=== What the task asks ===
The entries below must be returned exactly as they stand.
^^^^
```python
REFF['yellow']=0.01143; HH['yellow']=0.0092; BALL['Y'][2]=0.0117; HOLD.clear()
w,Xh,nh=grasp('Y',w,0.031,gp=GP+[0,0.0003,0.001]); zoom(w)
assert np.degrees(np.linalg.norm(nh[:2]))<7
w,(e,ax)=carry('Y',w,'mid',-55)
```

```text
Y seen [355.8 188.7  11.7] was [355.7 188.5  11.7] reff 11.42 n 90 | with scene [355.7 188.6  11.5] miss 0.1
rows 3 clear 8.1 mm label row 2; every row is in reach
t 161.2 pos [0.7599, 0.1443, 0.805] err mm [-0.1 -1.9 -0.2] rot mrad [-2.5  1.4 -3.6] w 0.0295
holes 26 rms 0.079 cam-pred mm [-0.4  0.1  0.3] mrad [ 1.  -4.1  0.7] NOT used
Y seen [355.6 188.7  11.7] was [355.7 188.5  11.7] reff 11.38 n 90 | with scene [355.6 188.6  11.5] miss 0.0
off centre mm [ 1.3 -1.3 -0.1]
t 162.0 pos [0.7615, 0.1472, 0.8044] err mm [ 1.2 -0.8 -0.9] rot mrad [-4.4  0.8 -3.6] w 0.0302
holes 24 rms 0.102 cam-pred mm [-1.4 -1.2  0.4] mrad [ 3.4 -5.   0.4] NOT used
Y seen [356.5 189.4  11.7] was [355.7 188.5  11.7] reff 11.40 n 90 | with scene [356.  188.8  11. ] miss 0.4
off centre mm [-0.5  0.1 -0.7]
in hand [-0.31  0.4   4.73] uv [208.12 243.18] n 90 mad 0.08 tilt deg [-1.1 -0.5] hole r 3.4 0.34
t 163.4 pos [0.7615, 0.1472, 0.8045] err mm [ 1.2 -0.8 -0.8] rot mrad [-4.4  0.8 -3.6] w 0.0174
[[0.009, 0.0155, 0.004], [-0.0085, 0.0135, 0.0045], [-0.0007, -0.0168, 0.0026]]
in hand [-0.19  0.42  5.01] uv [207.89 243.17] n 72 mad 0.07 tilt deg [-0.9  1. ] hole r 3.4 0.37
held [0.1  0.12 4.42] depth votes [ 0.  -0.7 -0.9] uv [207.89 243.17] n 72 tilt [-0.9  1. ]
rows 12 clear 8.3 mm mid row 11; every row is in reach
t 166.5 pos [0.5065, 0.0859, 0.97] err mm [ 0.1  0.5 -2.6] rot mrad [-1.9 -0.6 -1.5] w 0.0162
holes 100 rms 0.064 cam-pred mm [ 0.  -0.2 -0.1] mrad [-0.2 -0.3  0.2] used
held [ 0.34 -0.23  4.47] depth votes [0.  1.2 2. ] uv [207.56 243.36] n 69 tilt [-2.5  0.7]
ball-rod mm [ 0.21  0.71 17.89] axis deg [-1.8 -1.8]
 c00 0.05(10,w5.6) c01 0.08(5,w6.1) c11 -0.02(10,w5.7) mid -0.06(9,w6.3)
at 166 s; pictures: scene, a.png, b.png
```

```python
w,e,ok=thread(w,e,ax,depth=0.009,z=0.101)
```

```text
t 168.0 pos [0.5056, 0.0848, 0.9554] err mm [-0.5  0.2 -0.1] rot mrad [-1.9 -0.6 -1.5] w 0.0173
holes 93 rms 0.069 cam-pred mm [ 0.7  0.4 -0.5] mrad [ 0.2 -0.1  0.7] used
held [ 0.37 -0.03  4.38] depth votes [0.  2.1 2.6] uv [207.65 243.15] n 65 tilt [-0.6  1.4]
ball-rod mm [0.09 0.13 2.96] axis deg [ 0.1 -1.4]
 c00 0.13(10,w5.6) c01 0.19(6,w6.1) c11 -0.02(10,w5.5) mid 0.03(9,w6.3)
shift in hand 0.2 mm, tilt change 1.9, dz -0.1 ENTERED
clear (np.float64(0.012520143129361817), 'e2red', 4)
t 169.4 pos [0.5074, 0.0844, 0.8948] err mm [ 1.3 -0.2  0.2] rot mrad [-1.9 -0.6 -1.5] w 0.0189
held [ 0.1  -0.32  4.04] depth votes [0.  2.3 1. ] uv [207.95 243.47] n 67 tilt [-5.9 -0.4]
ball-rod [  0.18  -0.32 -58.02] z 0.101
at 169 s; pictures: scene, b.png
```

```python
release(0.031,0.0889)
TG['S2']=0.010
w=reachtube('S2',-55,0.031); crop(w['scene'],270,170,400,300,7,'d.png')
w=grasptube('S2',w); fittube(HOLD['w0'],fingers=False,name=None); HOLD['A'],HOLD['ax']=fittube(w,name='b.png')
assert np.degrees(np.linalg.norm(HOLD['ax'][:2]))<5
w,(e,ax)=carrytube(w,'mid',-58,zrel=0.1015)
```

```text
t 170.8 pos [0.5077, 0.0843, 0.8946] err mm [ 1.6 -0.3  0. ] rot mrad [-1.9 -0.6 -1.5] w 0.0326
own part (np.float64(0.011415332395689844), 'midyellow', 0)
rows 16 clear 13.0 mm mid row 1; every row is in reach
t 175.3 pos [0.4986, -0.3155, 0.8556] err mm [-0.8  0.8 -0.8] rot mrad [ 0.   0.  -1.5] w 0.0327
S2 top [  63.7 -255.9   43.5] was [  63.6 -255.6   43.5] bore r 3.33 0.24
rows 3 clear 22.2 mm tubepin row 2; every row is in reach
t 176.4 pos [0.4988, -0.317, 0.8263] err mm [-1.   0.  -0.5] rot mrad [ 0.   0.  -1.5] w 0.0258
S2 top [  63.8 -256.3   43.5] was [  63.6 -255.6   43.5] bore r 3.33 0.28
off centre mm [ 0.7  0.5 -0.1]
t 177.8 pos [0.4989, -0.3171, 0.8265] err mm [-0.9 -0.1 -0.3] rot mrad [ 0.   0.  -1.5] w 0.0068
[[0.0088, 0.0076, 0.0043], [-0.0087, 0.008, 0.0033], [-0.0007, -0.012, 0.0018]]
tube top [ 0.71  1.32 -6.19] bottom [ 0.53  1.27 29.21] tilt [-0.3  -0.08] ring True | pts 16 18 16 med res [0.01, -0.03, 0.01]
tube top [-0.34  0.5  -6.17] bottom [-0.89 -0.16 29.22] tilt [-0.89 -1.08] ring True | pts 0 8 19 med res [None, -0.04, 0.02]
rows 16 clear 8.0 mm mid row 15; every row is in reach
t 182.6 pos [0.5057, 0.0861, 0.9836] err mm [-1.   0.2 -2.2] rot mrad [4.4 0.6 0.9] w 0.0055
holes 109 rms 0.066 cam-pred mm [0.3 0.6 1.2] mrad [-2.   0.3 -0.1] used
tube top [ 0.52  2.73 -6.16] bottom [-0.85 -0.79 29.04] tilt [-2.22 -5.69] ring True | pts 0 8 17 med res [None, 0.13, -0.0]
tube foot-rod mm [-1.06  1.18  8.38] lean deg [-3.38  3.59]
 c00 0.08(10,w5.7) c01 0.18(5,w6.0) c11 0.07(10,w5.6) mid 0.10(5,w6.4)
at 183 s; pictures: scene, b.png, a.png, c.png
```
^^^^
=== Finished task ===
```python
REFF['yellow']=0.01143; HH['yellow']=0.0092; BALL['Y'][2]=0.0117; HOLD.clear()
w,Xh,nh=grasp('Y',w,0.031,gp=GP+[0,0.0003,0.001]); zoom(w)
assert np.degrees(np.linalg.norm(nh[:2]))<7
w,(e,ax)=carry('Y',w,'mid',-55)
```

```text
Y seen [355.8 188.7  11.7] was [355.7 188.5  11.7] reff 11.42 n 90 | with scene [355.7 188.6  11.5] miss 0.1
rows 3 clear 8.1 mm label row 2; every row is in reach
t 161.2 pos [0.7599, 0.1443, 0.805] err mm [-0.1 -1.9 -0.2] rot mrad [-2.5  1.4 -3.6] w 0.0295
holes 26 rms 0.079 cam-pred mm [-0.4  0.1  0.3] mrad [ 1.  -4.1  0.7] NOT used
Y seen [355.6 188.7  11.7] was [355.7 188.5  11.7] reff 11.38 n 90 | with scene [355.6 188.6  11.5] miss 0.0
off centre mm [ 1.3 -1.3 -0.1]
t 162.0 pos [0.7615, 0.1472, 0.8044] err mm [ 1.2 -0.8 -0.9] rot mrad [-4.4  0.8 -3.6] w 0.0302
holes 24 rms 0.102 cam-pred mm [-1.4 -1.2  0.4] mrad [ 3.4 -5.   0.4] NOT used
Y seen [356.5 189.4  11.7] was [355.7 188.5  11.7] reff 11.40 n 90 | with scene [356.  188.8  11. ] miss 0.4
off centre mm [-0.5  0.1 -0.7]
in hand [-0.31  0.4   4.73] uv [208.12 243.18] n 90 mad 0.08 tilt deg [-1.1 -0.5] hole r 3.4 0.34
t 163.4 pos [0.7615, 0.1472, 0.8045] err mm [ 1.2 -0.8 -0.8] rot mrad [-4.4  0.8 -3.6] w 0.0174
[[0.009, 0.0155, 0.004], [-0.0085, 0.0135, 0.0045], [-0.0007, -0.0168, 0.0026]]
in hand [-0.19  0.42  5.01] uv [207.89 243.17] n 72 mad 0.07 tilt deg [-0.9  1. ] hole r 3.4 0.37
held [0.1  0.12 4.42] depth votes [ 0.  -0.7 -0.9] uv [207.89 243.17] n 72 tilt [-0.9  1. ]
rows 12 clear 8.3 mm mid row 11; every row is in reach
t 166.5 pos [0.5065, 0.0859, 0.97] err mm [ 0.1  0.5 -2.6] rot mrad [-1.9 -0.6 -1.5] w 0.0162
holes 100 rms 0.064 cam-pred mm [ 0.  -0.2 -0.1] mrad [-0.2 -0.3  0.2] used
held [ 0.34 -0.23  4.47] depth votes [0.  1.2 2. ] uv [207.56 243.36] n 69 tilt [-2.5  0.7]
ball-rod mm [ 0.21  0.71 17.89] axis deg [-1.8 -1.8]
 c00 0.05(10,w5.6) c01 0.08(5,w6.1) c11 -0.02(10,w5.7) mid -0.06(9,w6.3)
at 166 s; pictures: scene, a.png, b.png
```

```python
w,e,ok=thread(w,e,ax,depth=0.009,z=0.101)
```

```text
t 168.0 pos [0.5056, 0.0848, 0.9554] err mm [-0.5  0.2 -0.1] rot mrad [-1.9 -0.6 -1.5] w 0.0173
holes 93 rms 0.069 cam-pred mm [ 0.7  0.4 -0.5] mrad [ 0.2 -0.1  0.7] used
held [ 0.37 -0.03  4.38] depth votes [0.  2.1 2.6] uv [207.65 243.15] n 65 tilt [-0.6  1.4]
ball-rod mm [0.09 0.13 2.96] axis deg [ 0.1 -1.4]
 c00 0.13(10,w5.6) c01 0.19(6,w6.1) c11 -0.02(10,w5.5) mid 0.03(9,w6.3)
shift in hand 0.2 mm, tilt change 1.9, dz -0.1 ENTERED
clear (np.float64(0.012520143129361817), 'e2red', 4)
t 169.4 pos [0.5074, 0.0844, 0.8948] err mm [ 1.3 -0.2  0.2] rot mrad [-1.9 -0.6 -1.5] w 0.0189
held [ 0.1  -0.32  4.04] depth votes [0.  2.3 1. ] uv [207.95 243.47] n 67 tilt [-5.9 -0.4]
ball-rod [  0.18  -0.32 -58.02] z 0.101
at 169 s; pictures: scene, b.png
```

```python
release(0.031,0.0889)
TG['S2']=0.010
w=reachtube('S2',-55,0.031); crop(w['scene'],270,170,400,300,7,'d.png')
w=grasptube('S2',w); fittube(HOLD['w0'],fingers=False,name=None); HOLD['A'],HOLD['ax']=fittube(w,name='b.png')
assert np.degrees(np.linalg.norm(HOLD['ax'][:2]))<5
w,(e,ax)=carrytube(w,'mid',-58,zrel=0.1015)
```

```text
t 170.8 pos [0.5077, 0.0843, 0.8946] err mm [ 1.6 -0.3  0. ] rot mrad [-1.9 -0.6 -1.5] w 0.0326
own part (np.float64(0.011415332395689844), 'midyellow', 0)
rows 16 clear 13.0 mm mid row 1; every row is in reach
t 175.3 pos [0.4986, -0.3155, 0.8556] err mm [-0.8  0.8 -0.8] rot mrad [ 0.   0.  -1.5] w 0.0327
S2 top [  63.7 -255.9   43.5] was [  63.6 -255.6   43.5] bore r 3.33 0.24
rows 3 clear 22.2 mm tubepin row 2; every row is in reach
t 176.4 pos [0.4988, -0.317, 0.8263] err mm [-1.   0.  -0.5] rot mrad [ 0.   0.  -1.5] w 0.0258
S2 top [  63.8 -256.3   43.5] was [  63.6 -255.6   43.5] bore r 3.33 0.28
off centre mm [ 0.7  0.5 -0.1]
t 177.8 pos [0.4989, -0.3171, 0.8265] err mm [-0.9 -0.1 -0.3] rot mrad [ 0.   0.  -1.5] w 0.0068
[[0.0088, 0.0076, 0.0043], [-0.0087, 0.008, 0.0033], [-0.0007, -0.012, 0.0018]]
tube top [ 0.71  1.32 -6.19] bottom [ 0.53  1.27 29.21] tilt [-0.3  -0.08] ring True | pts 16 18 16 med res [0.01, -0.03, 0.01]
tube top [-0.34  0.5  -6.17] bottom [-0.89 -0.16 29.22] tilt [-0.89 -1.08] ring True | pts 0 8 19 med res [None, -0.04, 0.02]
rows 16 clear 8.0 mm mid row 15; every row is in reach
t 182.6 pos [0.5057, 0.0861, 0.9836] err mm [-1.   0.2 -2.2] rot mrad [4.4 0.6 0.9] w 0.0055
holes 109 rms 0.066 cam-pred mm [0.3 0.6 1.2] mrad [-2.   0.3 -0.1] used
tube top [ 0.52  2.73 -6.16] bottom [-0.85 -0.79 29.04] tilt [-2.22 -5.69] ring True | pts 0 8 17 med res [None, 0.13, -0.0]
tube foot-rod mm [-1.06  1.18  8.38] lean deg [-3.38  3.59]
 c00 0.08(10,w5.7) c01 0.18(5,w6.0) c11 0.07(10,w5.6) mid 0.10(5,w6.4)
at 183 s; pictures: scene, b.png, a.png, c.png
```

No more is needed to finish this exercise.